- Promotions: Promotores Asociados de Lucha Libre; International Wrestling Revolution Group; Gladiatores Azteca Wrestling; Mexca Wrestling; MDA Lucha Libre;
- Date: December 1, 2019
- City: Naucalpan, State of Mexico
- Venue: Arena Naucalpan

Event chronology
| ← Previous El Castillo del Terror | Next → 57th Anniversary of Lucha Libre in Estado de México |

= PALL 1st Anniversary Show =

2018 International Wrestling Revolution Group event

The PALL 1st Anniversary Show ("Primer Aniversario de PALL" in Spanish) is a scheduled professional wrestling supercard event produced by Mexican professional wrestling promotion International Wrestling Revolution Group (IWRG) alongside its partners in the "Promotores Asociados de Lucha Libre" ("Associated promotions of professional wrestling") group to celebrate the anniversary of the group. The show took place on December 1, 2019 in Arena Naucalpan, Naucalpan, State of Mexico, Mexico.

For the PALL 1st Anniversary show Demonio Infernal and Fresero Jr. will both risk their hair on the outcome of the main event match. The show will also include a match for the vacant IWRG Intercontinental Tag Team Championship. The fifth match of the night is scheduled to be a rematch between Internacional Pantera and the wrestler who won his mask in 2006, Misterioso Jr.

==Production==
===Background===
Several minor Mexican independent circuit professional wrestling promotions joined together late 2018 to form an overall sanctioning body called Promotores Asociados de Lucha Libre ("Promotional Association of Professional Wrestling"; PALL) to act as a unifying organization for wrestling promotions International Wrestling Revolution Group (IWRG), Lucha Memes, Lucha Libre Boom, Promociones NOBA, Pleu Sports, MDA Lucha Libre, Generación XXI, GCC and Tortas Súper Astro. The various companies would collaborate on events, coordinate to make sure they were not holding shows on the same day. For the wrestlers PALL had a fund to help support wrestlers who were injured during a PALL sanctioned show as well as give them support in promoting them across Mexico. The first co-promoted show under the PALL banner took place on August 31, 2018 in Arena Naucalpan, in Naucalpan, State of Mexico, owned by the IWRG.

===Storylines===
The show will feature seven professional wrestling matches with different wrestlers involved in pre-existing scripted feuds, plots and storylines. Wrestlers were portrayed as either heels (referred to as rudos in Mexico, those that portray the "bad guys") or faces (técnicos in Mexico, the "good guy" characters) as they followed a series of tension-building events, which culminated in a wrestling match or series of matches.
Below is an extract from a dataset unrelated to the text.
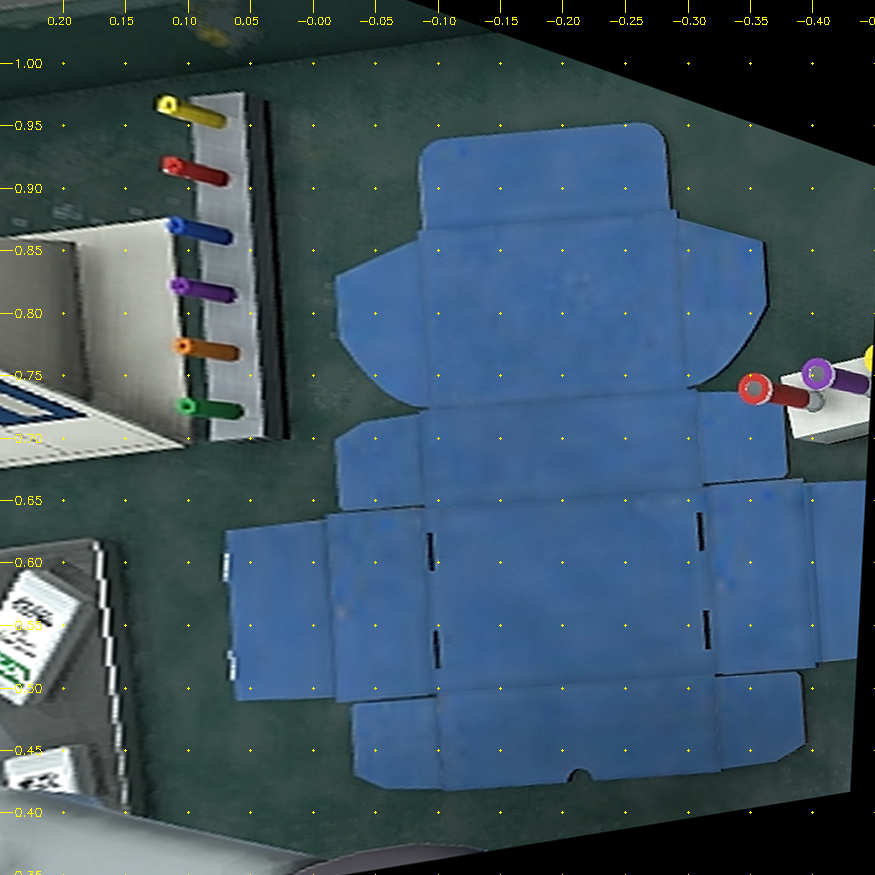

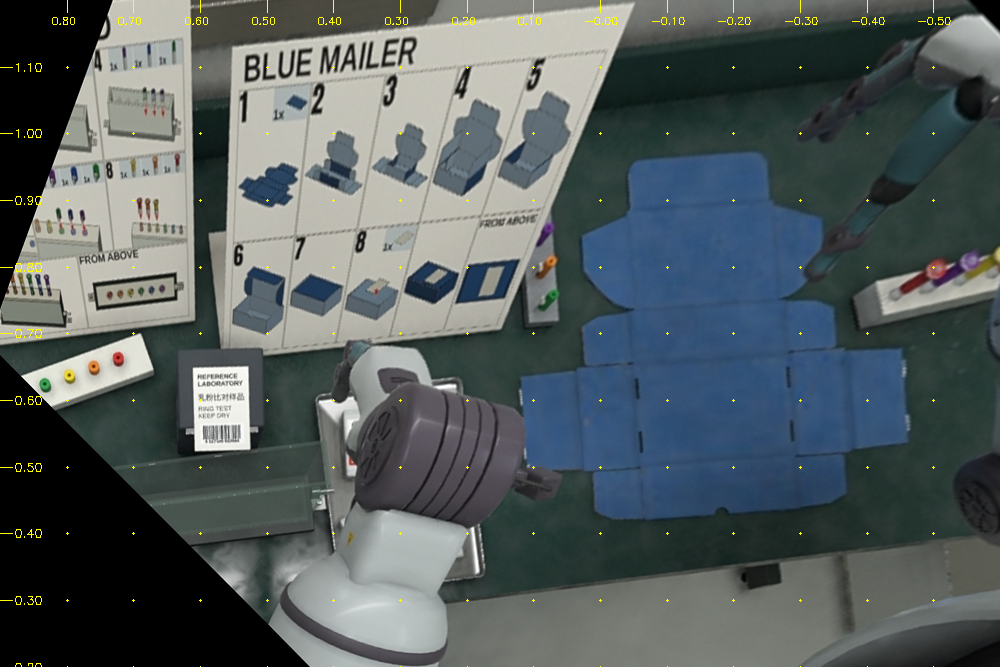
The seeds for the shows main event was sown on September 16, 2019, when Fresero Jr. and his tag team partner Mr. Iguana defeated Demonio Infernal and Warrior Jr. after which Fresero Jr. made a challenge for Demonio Infernal's IWRG Rey del Ring Championship. Two weeks later Demonio Infernal successfully defended the championship against Fresero Jr. On the October 27 IWRG show Fresero Jr. helped El Hijo de Canis Lupus defend the IWRG Intercontinental Heavyweight Championship against Demonio Infernal by interfering in the match. Following the match Demonio Infernal made a Lucha de Apuestas, "hair vs hair" match challenge. Fresero Jr. defeated Demonio Infernal in a Super Libre, no disqualification match, on November 24, followed by accepting the Apuesta challenge.

On March 24, 2019, Aramís and Imposible defeated Heddi Karaoui and Death Metal to win the vacant IWRG Intercontinental Tag Team Championship. The duo defended the championship twice in the subsequent months, defeating Capo del Norte and Capo del Sur on April 10, and then El Hijo de Canis Lupus and Dragón Bane On April 28. When the full show for the PALL 1st Anniversary show was announced, IWRG revealed that Aramís and Imposible were no longer champions, instead six tag teams would wye for the championship: Los Traumas ( Trauma I and Trauma II), Los Alas (Alas de Oro and Alas de Plata), Los Fulgors (Fulgor I and II), Ave Rex and Toxin and US representatives Bryce Benjamin and Marshe Rockett, better known as Da Soul Touchaz.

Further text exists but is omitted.